By default, and for nearly a decade now, prelink has shipped with Red Hat Enterprise Linux and Fedora. What it does is modify the ELF code in binaries and libraries to speed up load times, so that fewer relocations need to be resolved when executing a program. I can’t explain all the details and technicalities of it because, quite frankly, they are above my limited brainpower to explain. Suffice it to say, prelinking is a good thing. Unless you are using AIDE or Tripwire. These programs determine whether or not a file has changed based on their MD5SUM or SHA1SUM (or any other *SUM of the binary). So when you install a program, AIDE sees a certain MD5SUM of the binary. Later, when prelink runs, that binary might be modified to do the aforementioned relocations. This will result in a different MD5SUM of the binary, and AIDE will most certainly tell you about the change. What does not inform you of the change, however, is rpm -V (or rpm —verify).
The verification command in RPM tells it to compare the MD5SUM of the files in certain package to what is on the filesystem. It’s a poor man’s AIDE, and can also tell you what has changed on your system (from what RPM expects according to when it was installed). In theory, you would expect rpm -V to report the same discrepancy that AIDE does. The fact that it doesn’t is what’s led to a few questions regarding this.

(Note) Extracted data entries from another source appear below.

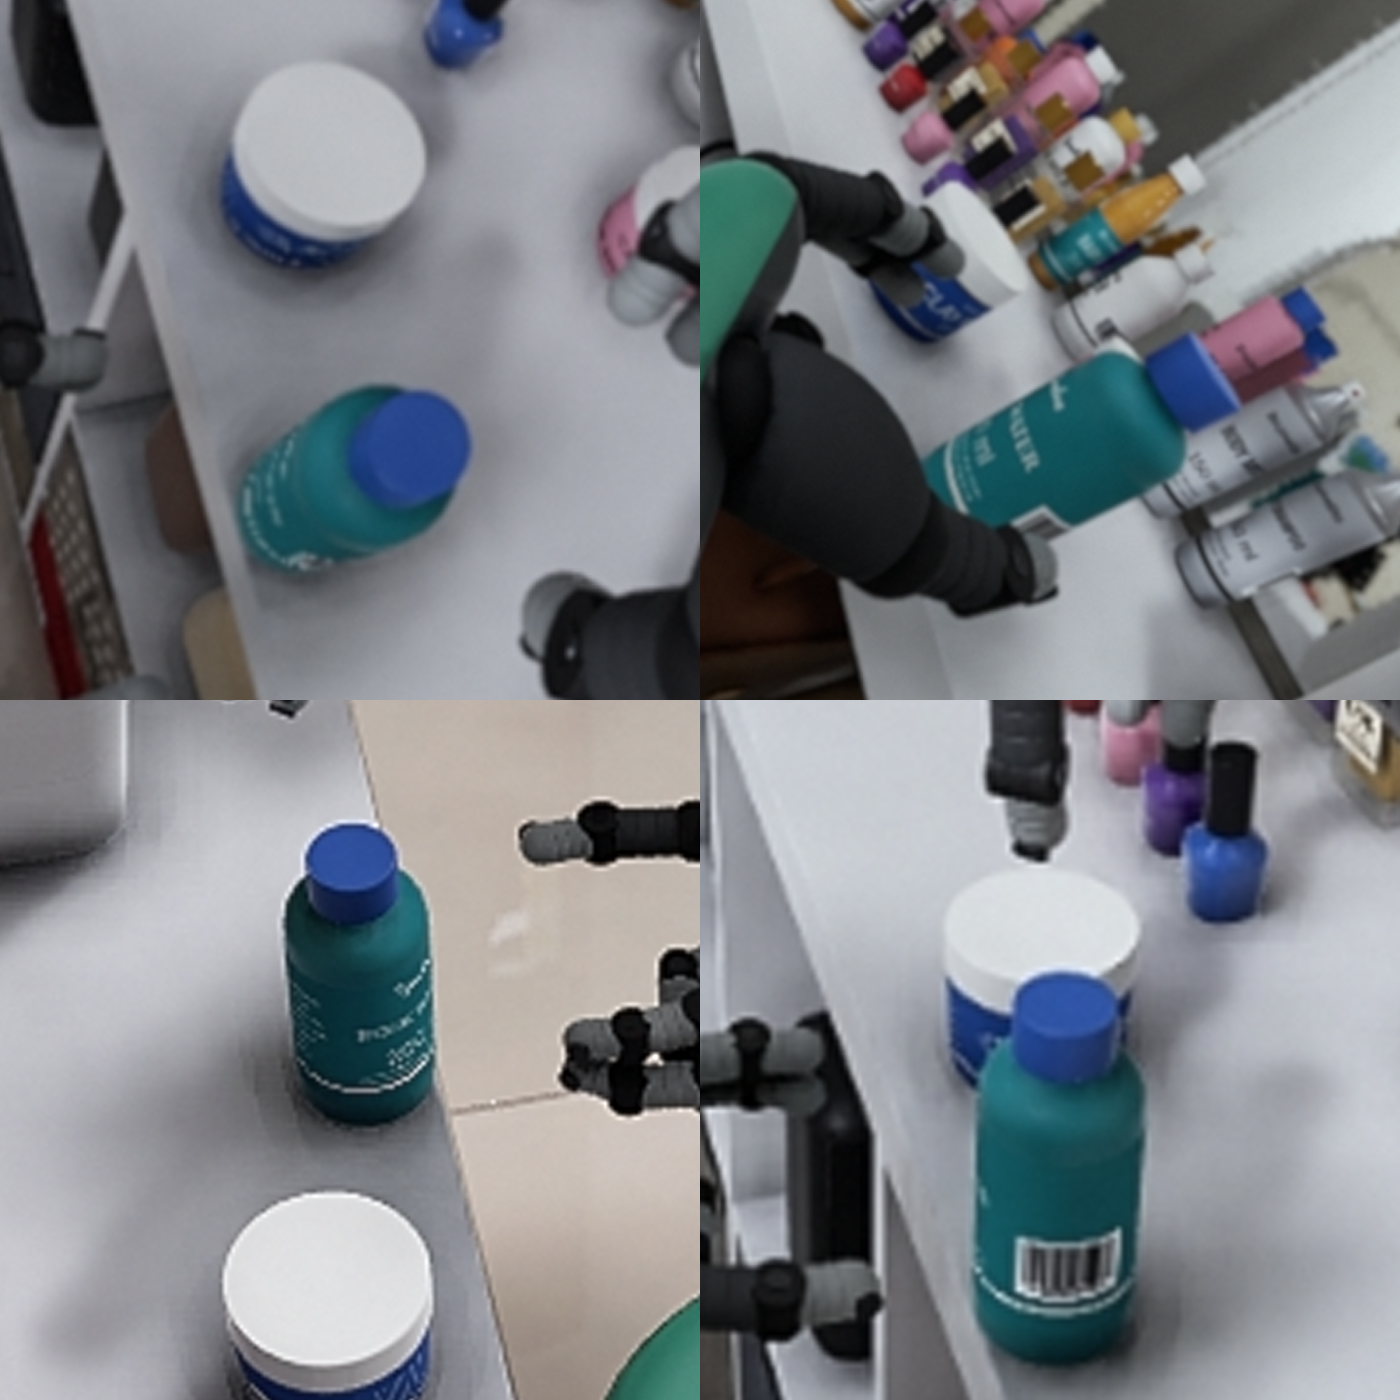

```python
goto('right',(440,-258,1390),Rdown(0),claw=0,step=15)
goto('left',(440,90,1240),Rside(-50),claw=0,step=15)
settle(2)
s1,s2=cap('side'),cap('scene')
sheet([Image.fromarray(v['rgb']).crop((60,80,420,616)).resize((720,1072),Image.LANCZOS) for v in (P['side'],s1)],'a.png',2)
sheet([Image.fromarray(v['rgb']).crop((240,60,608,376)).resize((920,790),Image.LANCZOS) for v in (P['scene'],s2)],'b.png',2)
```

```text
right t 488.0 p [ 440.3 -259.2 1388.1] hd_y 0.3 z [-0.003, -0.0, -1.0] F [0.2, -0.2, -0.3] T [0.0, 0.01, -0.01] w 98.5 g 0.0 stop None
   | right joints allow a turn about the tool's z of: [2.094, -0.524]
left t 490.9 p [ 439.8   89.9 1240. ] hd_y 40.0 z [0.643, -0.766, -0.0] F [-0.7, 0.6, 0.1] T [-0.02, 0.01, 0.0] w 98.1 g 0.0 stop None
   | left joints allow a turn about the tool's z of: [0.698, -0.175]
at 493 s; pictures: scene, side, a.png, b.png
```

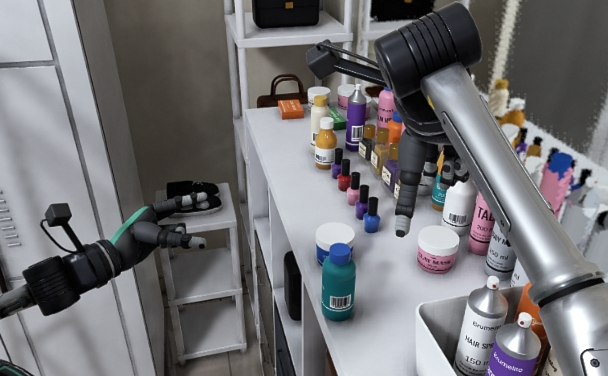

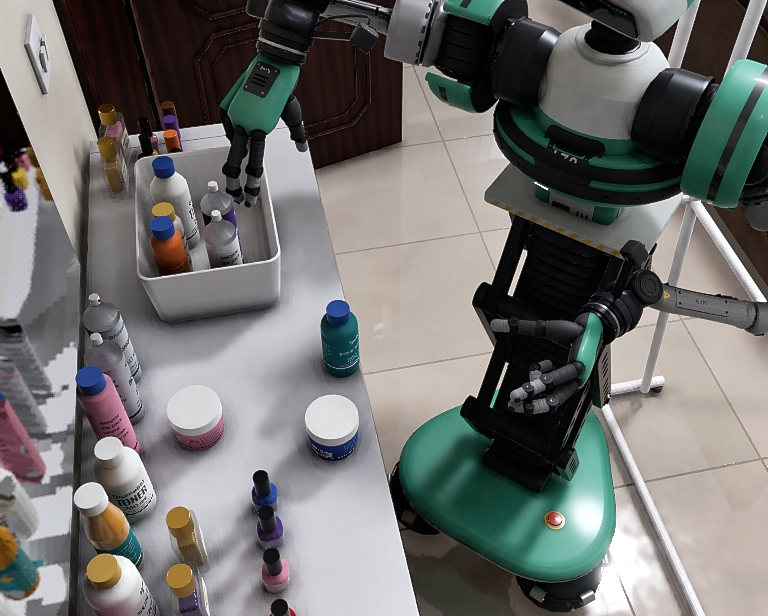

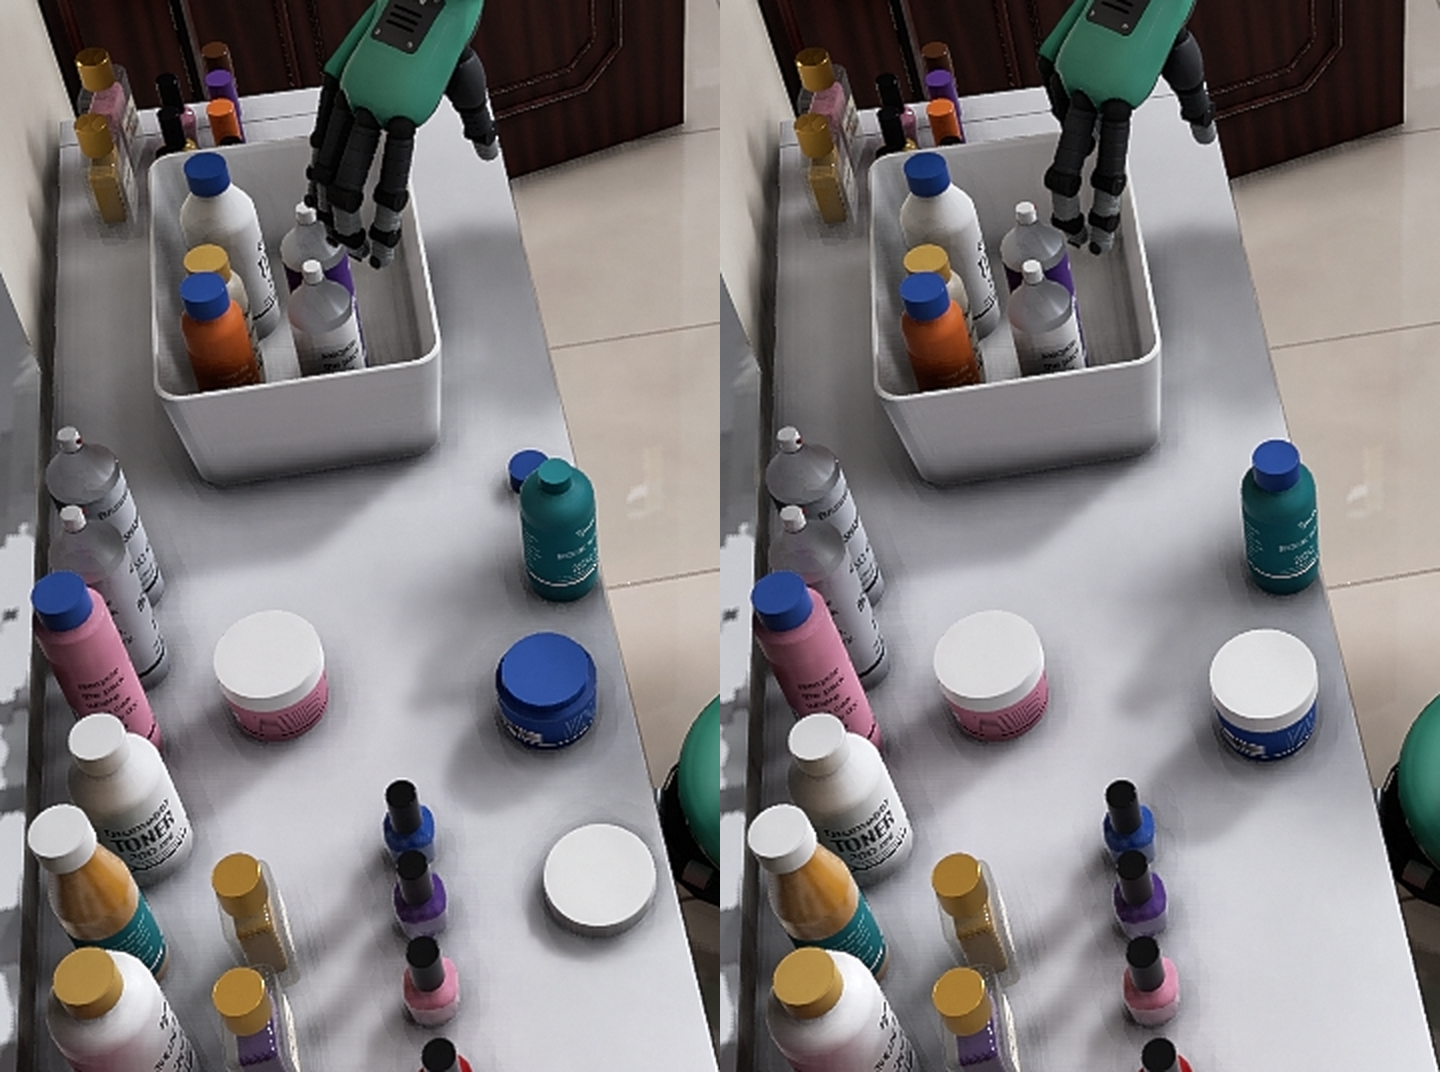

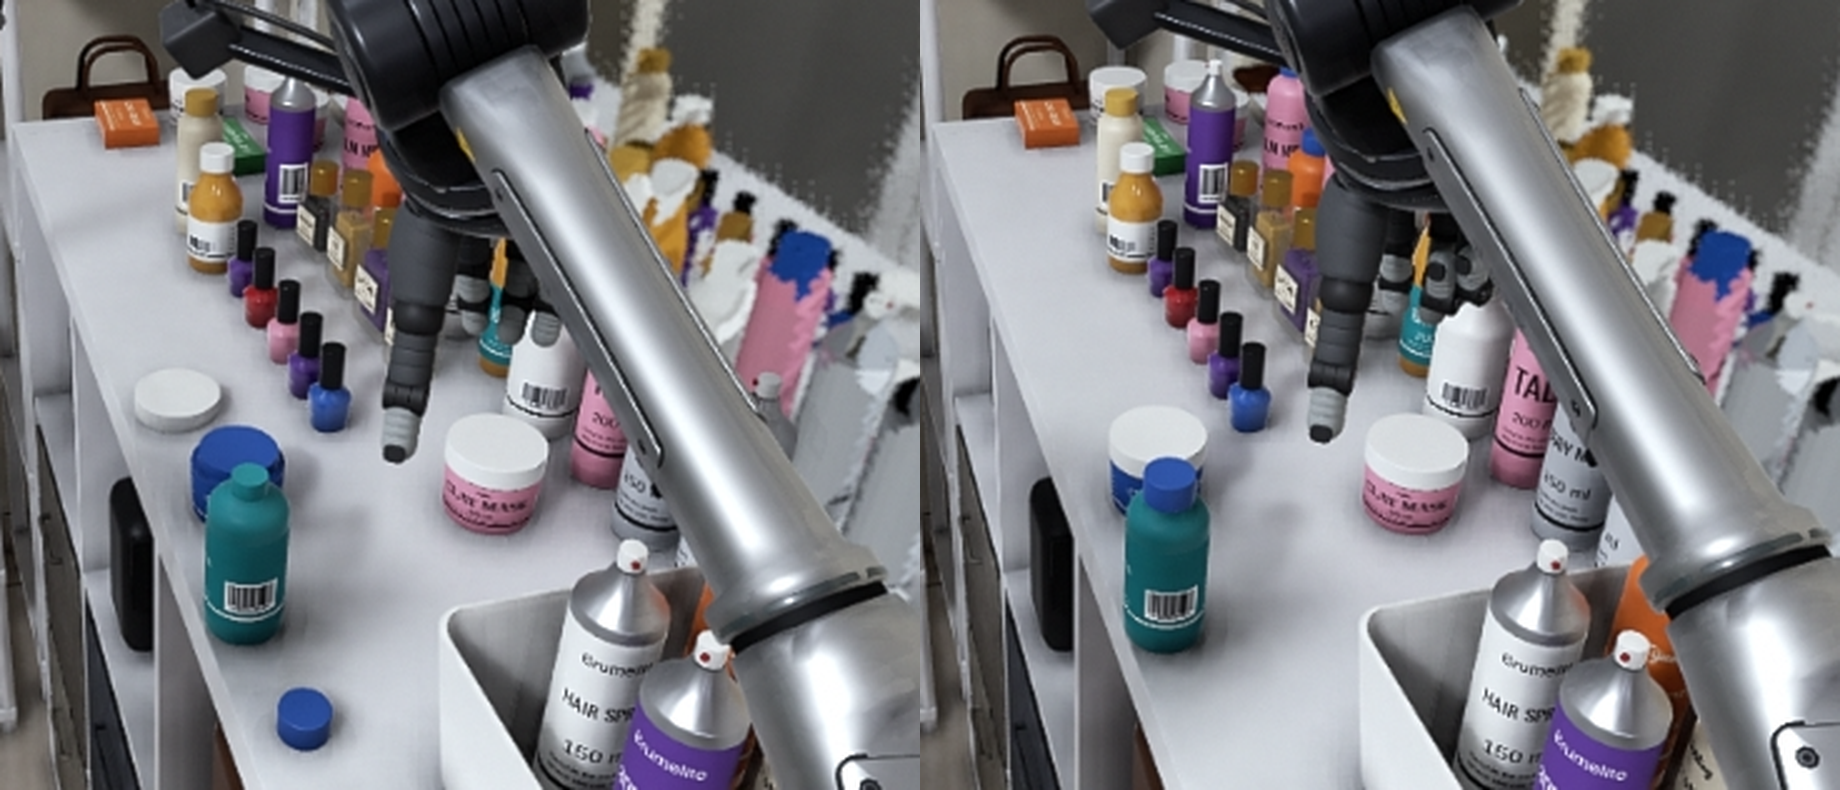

The “problem” (if you can call it that) is that rpm knows about prelink, and knows how to deal with it. As is succinctly explained in this mailing list email, “rpm when —verify will prelink —verify, which is essentially —undo followed by prelinking again and comparing.” So the reason that rpm doesn’t fail the verification is that it is basically turning off prelink for the file(s) to check, running the verification, then turning prelink back on. This is why rpm won’t report on a MD5SUM change, but AIDE will.
So for those of us who use AIDE, we know that we need to do things like daily runs to make sure nothing has changed. The problem is that if you do this and run a yum update, X number of hours later you’ll get an email telling you that files have changed. You might, at that point, update AIDE but there is a window of opportunity there where you may miss things. We can minimize this by doing an AIDE check, then yum update, then force a prelink run, then update AIDE. I’ve been doing this for a few years on Red Hat Enterprise Linux 5 and it essentially gets rid of all false positives. It’s a little script called do-update that I execute as root and it runs this:
#!/bin/sh aidecheck && yum update -y && /etc/cron.daily/prelink && aideupdate
This doesn’t eliminate the window of opportunity completely, but it does lessen it considerably. This uses my AIDE_gpg scripts (aidecheck and aideupdate). The rest is pretty self-explanatory.
Hopefully this information will be useful to someone. It took me a bit to dig up the mailing list message I link to above; I knew that prelink was had some special relationship with rpm, but I didn’t know the particulars. Now I do, and so do you. =)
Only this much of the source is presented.